Quelque grossiers que fussent les artifices de Vincent Bianchini, l’esprit d’observation dont l’avait doué la nature, et la parfaite connaissance qu’il avait des faiblesses et des travers d’autrui, le servaient mieux que la supériorité des autres. Il avait un profond et irrévocable mépris pour l’espèce humaine. Niant la conscience, il détestait tous ses semblables ; il ne reculait devant aucun moyen de corruption, et ne faisait jamais entrer en ligne de compte la possibilité des bons mouvemens. Ses noires prévisions se trouvaient presque toujours justifiées ; mais il est vrai de dire que, comme le vent d’orage ne brise que les arbres où la sève commence à tarir et dont la tige a perdu sa vigueur élastique, les méchantes inspirations de Bianchini ne triomphaient que des cœurs où le sentiment de l’amour, sève de la vie, coulait avec parcimonie, et se trouvait étouffé à chaque effort par la violence des passions contraires. Un instinct de lâcheté l’empêchait de s’attaquer directement aux ames fortes et généreuses. Il ne connaissait donc que le mauvais côté de la vie, et cette triste science le rendait téméraire dans l’exercice de la duplicité.

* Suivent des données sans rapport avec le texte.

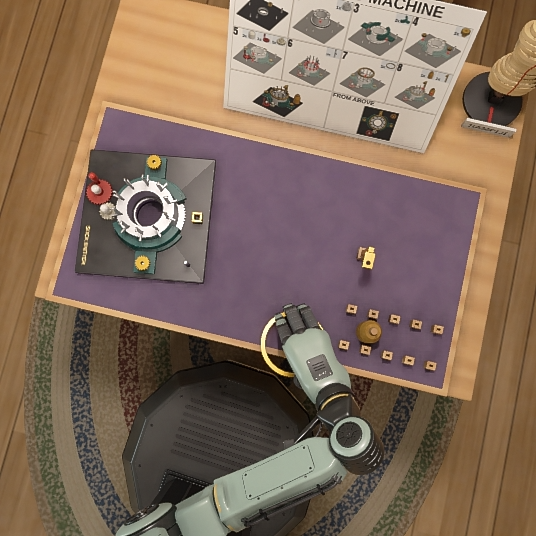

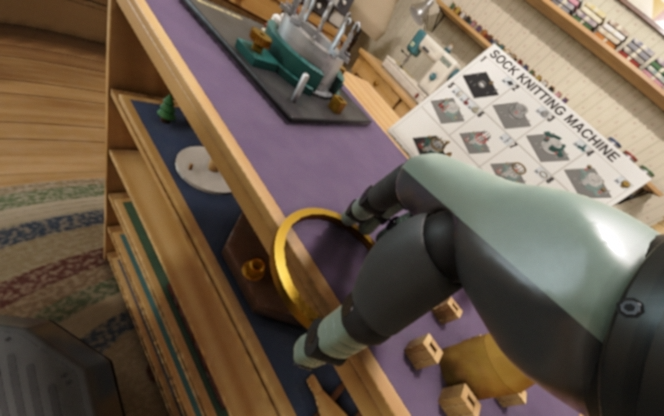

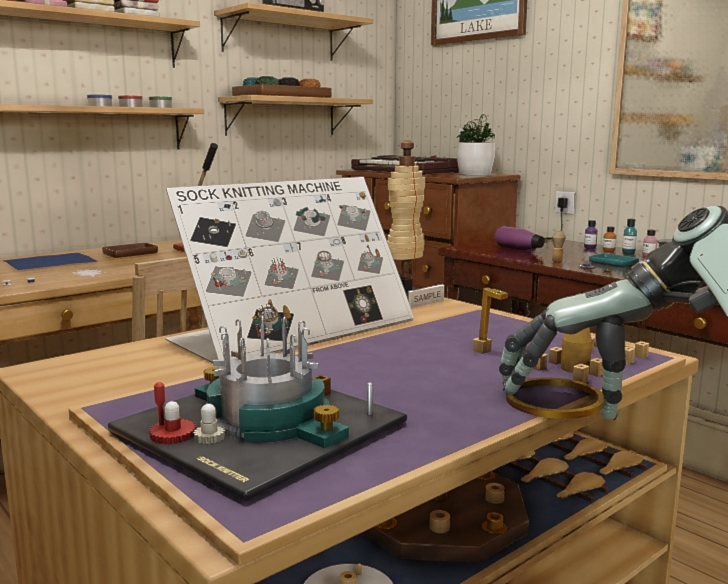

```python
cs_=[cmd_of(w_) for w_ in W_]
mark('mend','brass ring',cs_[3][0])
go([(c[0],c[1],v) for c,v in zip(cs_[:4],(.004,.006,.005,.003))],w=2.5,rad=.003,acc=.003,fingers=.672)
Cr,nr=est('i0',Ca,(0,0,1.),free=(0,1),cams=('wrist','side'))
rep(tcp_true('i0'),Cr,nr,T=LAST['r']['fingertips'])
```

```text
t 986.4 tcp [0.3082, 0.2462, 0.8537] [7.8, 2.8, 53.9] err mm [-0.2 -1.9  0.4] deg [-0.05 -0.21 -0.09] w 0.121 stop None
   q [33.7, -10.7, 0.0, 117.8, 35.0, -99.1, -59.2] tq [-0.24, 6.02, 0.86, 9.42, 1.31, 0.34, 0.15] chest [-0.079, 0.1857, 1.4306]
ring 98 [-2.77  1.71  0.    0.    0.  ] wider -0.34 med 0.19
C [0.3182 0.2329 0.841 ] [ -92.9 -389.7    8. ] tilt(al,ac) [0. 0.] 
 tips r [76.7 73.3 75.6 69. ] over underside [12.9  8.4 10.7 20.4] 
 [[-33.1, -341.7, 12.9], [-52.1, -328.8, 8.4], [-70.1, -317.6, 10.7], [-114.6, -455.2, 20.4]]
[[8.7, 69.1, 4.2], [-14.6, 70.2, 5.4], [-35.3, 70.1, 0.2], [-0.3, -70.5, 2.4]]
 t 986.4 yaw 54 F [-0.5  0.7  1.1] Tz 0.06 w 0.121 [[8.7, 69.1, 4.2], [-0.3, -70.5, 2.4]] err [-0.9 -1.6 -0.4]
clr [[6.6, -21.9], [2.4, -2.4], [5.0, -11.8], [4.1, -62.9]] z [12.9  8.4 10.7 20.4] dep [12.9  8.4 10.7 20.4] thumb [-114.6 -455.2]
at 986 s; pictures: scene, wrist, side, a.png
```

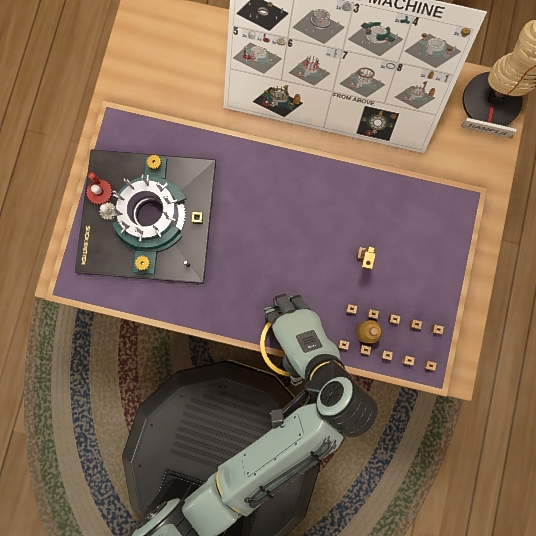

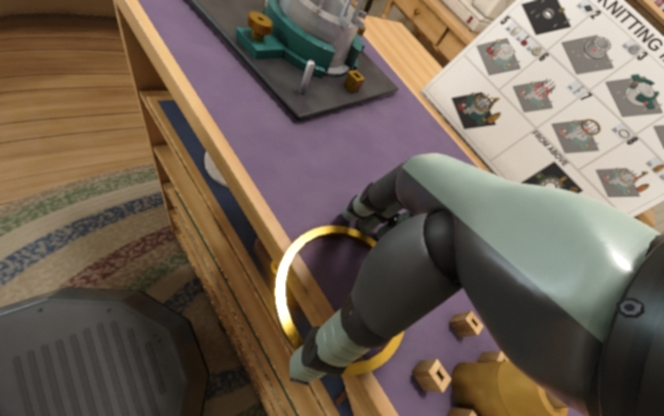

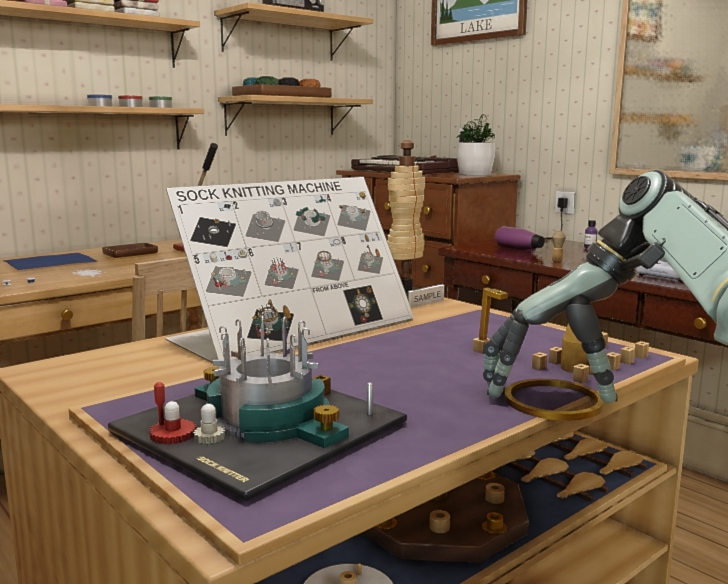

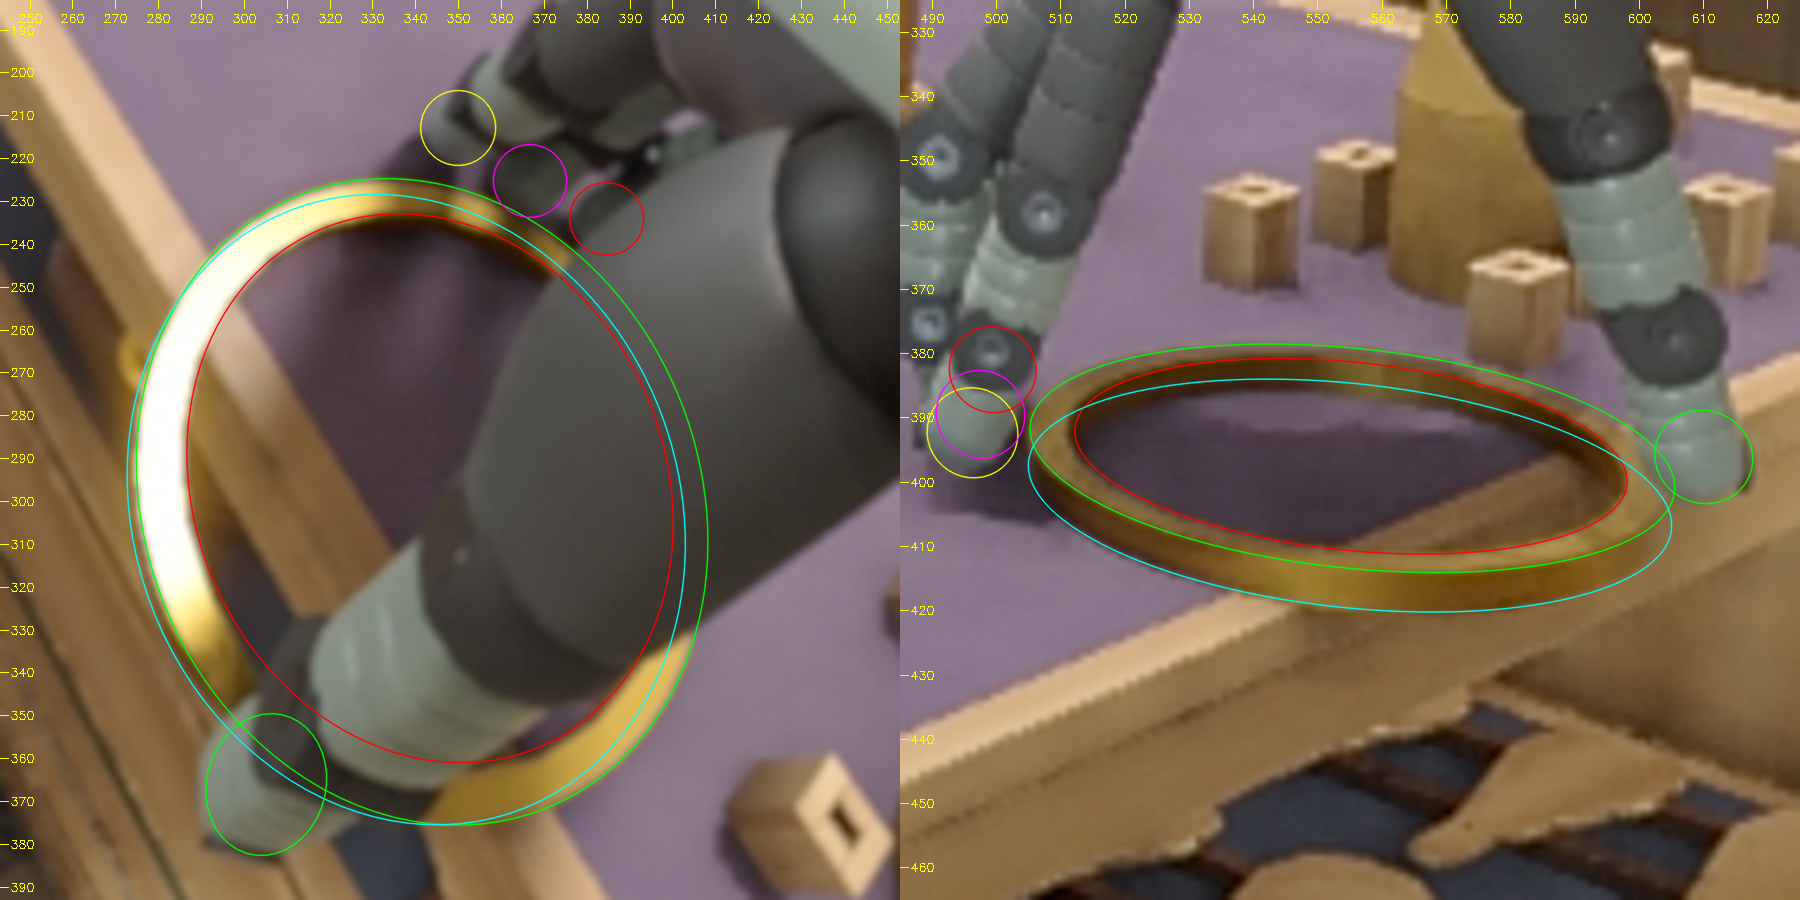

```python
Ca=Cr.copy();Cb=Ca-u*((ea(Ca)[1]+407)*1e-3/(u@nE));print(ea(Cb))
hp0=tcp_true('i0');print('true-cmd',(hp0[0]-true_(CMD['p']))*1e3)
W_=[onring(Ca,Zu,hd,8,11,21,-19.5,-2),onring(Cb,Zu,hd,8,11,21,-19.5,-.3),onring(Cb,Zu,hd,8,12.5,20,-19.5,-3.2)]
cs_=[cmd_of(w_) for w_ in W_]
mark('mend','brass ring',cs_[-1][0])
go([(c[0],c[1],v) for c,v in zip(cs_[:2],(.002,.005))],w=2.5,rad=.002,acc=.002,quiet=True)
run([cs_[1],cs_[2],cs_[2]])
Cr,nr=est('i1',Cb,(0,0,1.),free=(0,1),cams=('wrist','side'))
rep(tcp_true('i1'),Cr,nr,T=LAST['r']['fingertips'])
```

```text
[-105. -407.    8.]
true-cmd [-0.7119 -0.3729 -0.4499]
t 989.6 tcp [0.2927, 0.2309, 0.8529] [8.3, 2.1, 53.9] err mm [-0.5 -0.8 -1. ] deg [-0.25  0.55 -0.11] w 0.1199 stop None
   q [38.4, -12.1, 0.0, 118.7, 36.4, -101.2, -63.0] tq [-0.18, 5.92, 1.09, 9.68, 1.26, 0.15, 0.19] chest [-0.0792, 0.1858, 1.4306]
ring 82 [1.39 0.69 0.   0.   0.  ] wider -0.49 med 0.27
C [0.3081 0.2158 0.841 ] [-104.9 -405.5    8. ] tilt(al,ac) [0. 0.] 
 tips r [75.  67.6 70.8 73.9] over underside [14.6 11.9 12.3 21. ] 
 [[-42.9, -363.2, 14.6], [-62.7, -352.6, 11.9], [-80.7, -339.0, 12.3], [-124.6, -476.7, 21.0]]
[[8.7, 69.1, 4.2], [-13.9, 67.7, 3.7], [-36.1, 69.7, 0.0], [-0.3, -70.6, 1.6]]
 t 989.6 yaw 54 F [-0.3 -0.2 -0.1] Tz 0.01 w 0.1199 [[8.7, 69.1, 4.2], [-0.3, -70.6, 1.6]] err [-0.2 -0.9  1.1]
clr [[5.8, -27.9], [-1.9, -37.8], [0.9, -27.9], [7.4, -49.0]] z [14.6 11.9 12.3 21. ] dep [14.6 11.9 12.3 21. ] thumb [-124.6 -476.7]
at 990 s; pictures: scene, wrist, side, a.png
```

S’il avait osé improviser un mensonge aussi grossier avec le Bozza, c’est qu’il prévoyait que celui-ci, étant d’une nature méfiante et concentrée, n’en chercherait jamais l’éclaircissement. Le Bozza, sans aimer précisément l’imposture, haïssait la franchise. Sa grande plaie était un amour-propre immense, éternellement froissé, éternellement souffrant. Bianchini savait aussi que tout l’effort de sa volonté consistait à cacher cette blessure, et que la crainte de la trahir par ses paroles le rendait taciturne, incapable de toute expansion, ennemi de toute explication qui l’eût forcé de mettre à nu le fond de son ame. Si quelquefois Bartolomeo s’expliquait à demi avec Francesco, c’est que, voyant la mélancolie de celui-ci, et le croyant atteint du même mal, il le craignait moins que les autres ; mais il se trompait : la maladie de Francesco, avec les mêmes symptômes, avait un tout autre caractère que la sienne. Quant à Valerio, le Bozza ne le comprenant nullement, prenait le parti de le nier. Il était persuadé que toute cette naïve insouciance était une affectation perpétuelle pour avoir des amis, des partisans, et faire son chemin par la faveur des grands ; c’est à cause de cette erreur que la ruse de Bianchini avait réussi.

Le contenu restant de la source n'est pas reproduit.